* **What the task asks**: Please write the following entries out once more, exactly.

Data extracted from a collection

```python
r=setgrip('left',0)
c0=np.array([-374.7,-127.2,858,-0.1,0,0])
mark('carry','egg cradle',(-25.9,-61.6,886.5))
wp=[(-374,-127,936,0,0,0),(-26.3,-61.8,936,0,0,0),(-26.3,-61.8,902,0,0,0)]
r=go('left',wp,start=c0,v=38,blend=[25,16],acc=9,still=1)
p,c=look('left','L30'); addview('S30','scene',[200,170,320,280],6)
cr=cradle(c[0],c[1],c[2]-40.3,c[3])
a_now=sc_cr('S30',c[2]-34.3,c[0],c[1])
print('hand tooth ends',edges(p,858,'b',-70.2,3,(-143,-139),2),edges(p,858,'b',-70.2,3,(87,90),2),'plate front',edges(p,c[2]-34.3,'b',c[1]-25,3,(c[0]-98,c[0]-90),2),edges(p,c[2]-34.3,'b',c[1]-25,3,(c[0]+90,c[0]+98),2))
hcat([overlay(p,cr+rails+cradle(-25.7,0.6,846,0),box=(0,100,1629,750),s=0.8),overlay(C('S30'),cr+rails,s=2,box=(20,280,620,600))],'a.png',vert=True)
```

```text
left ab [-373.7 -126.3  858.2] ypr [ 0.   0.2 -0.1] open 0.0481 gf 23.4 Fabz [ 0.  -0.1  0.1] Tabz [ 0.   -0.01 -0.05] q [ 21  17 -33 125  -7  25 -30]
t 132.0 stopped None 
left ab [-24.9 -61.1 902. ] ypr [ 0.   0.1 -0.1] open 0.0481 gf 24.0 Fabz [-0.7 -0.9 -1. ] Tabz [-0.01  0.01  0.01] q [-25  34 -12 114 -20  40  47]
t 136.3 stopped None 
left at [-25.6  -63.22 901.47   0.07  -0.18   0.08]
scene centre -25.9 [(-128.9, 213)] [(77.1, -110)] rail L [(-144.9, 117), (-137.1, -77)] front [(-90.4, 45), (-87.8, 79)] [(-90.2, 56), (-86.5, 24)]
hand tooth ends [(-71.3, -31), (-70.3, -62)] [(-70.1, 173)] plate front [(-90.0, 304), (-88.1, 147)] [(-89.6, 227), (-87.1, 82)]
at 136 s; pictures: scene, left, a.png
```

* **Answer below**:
```python
r=setgrip('left',0)
c0=np.array([-374.7,-127.2,858,-0.1,0,0])
mark('carry','egg cradle',(-25.9,-61.6,886.5))
wp=[(-374,-127,936,0,0,0),(-26.3,-61.8,936,0,0,0),(-26.3,-61.8,902,0,0,0)]
r=go('left',wp,start=c0,v=38,blend=[25,16],acc=9,still=1)
p,c=look('left','L30'); addview('S30','scene',[200,170,320,280],6)
cr=cradle(c[0],c[1],c[2]-40.3,c[3])
a_now=sc_cr('S30',c[2]-34.3,c[0],c[1])
print('hand tooth ends',edges(p,858,'b',-70.2,3,(-143,-139),2),edges(p,858,'b',-70.2,3,(87,90),2),'plate front',edges(p,c[2]-34.3,'b',c[1]-25,3,(c[0]-98,c[0]-90),2),edges(p,c[2]-34.3,'b',c[1]-25,3,(c[0]+90,c[0]+98),2))
hcat([overlay(p,cr+rails+cradle(-25.7,0.6,846,0),box=(0,100,1629,750),s=0.8),overlay(C('S30'),cr+rails,s=2,box=(20,280,620,600))],'a.png',vert=True)
```

```text
left ab [-373.7 -126.3  858.2] ypr [ 0.   0.2 -0.1] open 0.0481 gf 23.4 Fabz [ 0.  -0.1  0.1] Tabz [ 0.   -0.01 -0.05] q [ 21  17 -33 125  -7  25 -30]
t 132.0 stopped None 
left ab [-24.9 -61.1 902. ] ypr [ 0.   0.1 -0.1] open 0.0481 gf 24.0 Fabz [-0.7 -0.9 -1. ] Tabz [-0.01  0.01  0.01] q [-25  34 -12 114 -20  40  47]
t 136.3 stopped None 
left at [-25.6  -63.22 901.47   0.07  -0.18   0.08]
scene centre -25.9 [(-128.9, 213)] [(77.1, -110)] rail L [(-144.9, 117), (-137.1, -77)] front [(-90.4, 45), (-87.8, 79)] [(-90.2, 56), (-86.5, 24)]
hand tooth ends [(-71.3, -31), (-70.3, -62)] [(-70.1, 173)] plate front [(-90.0, 304), (-88.1, 147)] [(-89.6, 227), (-87.1, 82)]
at 136 s; pictures: scene, left, a.png
```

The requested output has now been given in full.